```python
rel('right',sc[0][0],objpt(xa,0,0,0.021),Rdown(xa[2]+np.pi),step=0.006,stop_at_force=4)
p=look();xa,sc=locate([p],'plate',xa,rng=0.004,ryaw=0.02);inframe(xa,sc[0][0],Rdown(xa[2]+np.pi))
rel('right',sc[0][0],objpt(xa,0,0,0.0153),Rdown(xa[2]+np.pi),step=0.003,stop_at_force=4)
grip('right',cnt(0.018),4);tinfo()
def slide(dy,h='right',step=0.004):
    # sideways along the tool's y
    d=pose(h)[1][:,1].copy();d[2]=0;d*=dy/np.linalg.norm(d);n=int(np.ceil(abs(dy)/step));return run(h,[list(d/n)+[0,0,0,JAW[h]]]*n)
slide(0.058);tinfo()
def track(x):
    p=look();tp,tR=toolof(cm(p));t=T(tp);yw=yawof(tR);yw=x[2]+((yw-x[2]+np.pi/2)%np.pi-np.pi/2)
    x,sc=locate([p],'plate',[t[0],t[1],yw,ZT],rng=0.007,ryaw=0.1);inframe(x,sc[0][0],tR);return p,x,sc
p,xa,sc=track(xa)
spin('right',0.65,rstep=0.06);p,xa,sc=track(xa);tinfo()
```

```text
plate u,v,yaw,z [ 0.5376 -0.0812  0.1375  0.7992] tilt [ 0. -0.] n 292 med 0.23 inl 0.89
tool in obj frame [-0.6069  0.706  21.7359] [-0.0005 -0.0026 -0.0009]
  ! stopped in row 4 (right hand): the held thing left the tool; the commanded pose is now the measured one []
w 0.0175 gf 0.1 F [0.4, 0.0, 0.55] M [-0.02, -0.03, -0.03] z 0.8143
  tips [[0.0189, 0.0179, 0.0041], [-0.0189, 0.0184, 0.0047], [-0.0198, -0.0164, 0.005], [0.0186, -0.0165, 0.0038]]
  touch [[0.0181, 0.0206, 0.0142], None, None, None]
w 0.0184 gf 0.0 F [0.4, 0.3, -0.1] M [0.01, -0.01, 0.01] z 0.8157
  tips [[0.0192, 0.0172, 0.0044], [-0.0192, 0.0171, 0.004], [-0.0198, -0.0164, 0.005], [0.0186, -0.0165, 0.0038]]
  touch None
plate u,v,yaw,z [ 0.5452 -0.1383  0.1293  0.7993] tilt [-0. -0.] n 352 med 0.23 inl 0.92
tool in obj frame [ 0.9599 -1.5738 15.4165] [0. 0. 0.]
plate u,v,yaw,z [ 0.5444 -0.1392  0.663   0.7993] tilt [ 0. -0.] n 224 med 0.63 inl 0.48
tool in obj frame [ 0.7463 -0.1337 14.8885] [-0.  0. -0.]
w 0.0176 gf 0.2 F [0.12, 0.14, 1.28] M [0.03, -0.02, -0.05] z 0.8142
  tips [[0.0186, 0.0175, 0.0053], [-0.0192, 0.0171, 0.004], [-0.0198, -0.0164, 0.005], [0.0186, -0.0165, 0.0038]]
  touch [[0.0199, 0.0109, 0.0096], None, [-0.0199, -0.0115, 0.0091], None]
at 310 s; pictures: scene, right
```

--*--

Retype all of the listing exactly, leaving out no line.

```python
rel('right',sc[0][0],objpt(xa,0,0,0.021),Rdown(xa[2]+np.pi),step=0.006,stop_at_force=4)
p=look();xa,sc=locate([p],'plate',xa,rng=0.004,ryaw=0.02);inframe(xa,sc[0][0],Rdown(xa[2]+np.pi))
rel('right',sc[0][0],objpt(xa,0,0,0.0153),Rdown(xa[2]+np.pi),step=0.003,stop_at_force=4)
grip('right',cnt(0.018),4);tinfo()
def slide(dy,h='right',step=0.004):
    # sideways along the tool's y
    d=pose(h)[1][:,1].copy();d[2]=0;d*=dy/np.linalg.norm(d);n=int(np.ceil(abs(dy)/step));return run(h,[list(d/n)+[0,0,0,JAW[h]]]*n)
slide(0.058);tinfo()
def track(x):
    p=look();tp,tR=toolof(cm(p));t=T(tp);yw=yawof(tR);yw=x[2]+((yw-x[2]+np.pi/2)%np.pi-np.pi/2)
    x,sc=locate([p],'plate',[t[0],t[1],yw,ZT],rng=0.007,ryaw=0.1);inframe(x,sc[0][0],tR);return p,x,sc
p,xa,sc=track(xa)
spin('right',0.65,rstep=0.06);p,xa,sc=track(xa);tinfo()
```

```text
plate u,v,yaw,z [ 0.5376 -0.0812  0.1375  0.7992] tilt [ 0. -0.] n 292 med 0.23 inl 0.89
tool in obj frame [-0.6069  0.706  21.7359] [-0.0005 -0.0026 -0.0009]
  ! stopped in row 4 (right hand): the held thing left the tool; the commanded pose is now the measured one []
w 0.0175 gf 0.1 F [0.4, 0.0, 0.55] M [-0.02, -0.03, -0.03] z 0.8143
  tips [[0.0189, 0.0179, 0.0041], [-0.0189, 0.0184, 0.0047], [-0.0198, -0.0164, 0.005], [0.0186, -0.0165, 0.0038]]
  touch [[0.0181, 0.0206, 0.0142], None, None, None]
w 0.0184 gf 0.0 F [0.4, 0.3, -0.1] M [0.01, -0.01, 0.01] z 0.8157
  tips [[0.0192, 0.0172, 0.0044], [-0.0192, 0.0171, 0.004], [-0.0198, -0.0164, 0.005], [0.0186, -0.0165, 0.0038]]
  touch None
plate u,v,yaw,z [ 0.5452 -0.1383  0.1293  0.7993] tilt [-0. -0.] n 352 med 0.23 inl 0.92
tool in obj frame [ 0.9599 -1.5738 15.4165] [0. 0. 0.]
plate u,v,yaw,z [ 0.5444 -0.1392  0.663   0.7993] tilt [ 0. -0.] n 224 med 0.63 inl 0.48
tool in obj frame [ 0.7463 -0.1337 14.8885] [-0.  0. -0.]
w 0.0176 gf 0.2 F [0.12, 0.14, 1.28] M [0.03, -0.02, -0.05] z 0.8142
  tips [[0.0186, 0.0175, 0.0053], [-0.0192, 0.0171, 0.004], [-0.0198, -0.0164, 0.005], [0.0186, -0.0165, 0.0038]]
  touch [[0.0199, 0.0109, 0.0096], None, [-0.0199, -0.0115, 0.0091], None]
at 310 s; pictures: scene, right
```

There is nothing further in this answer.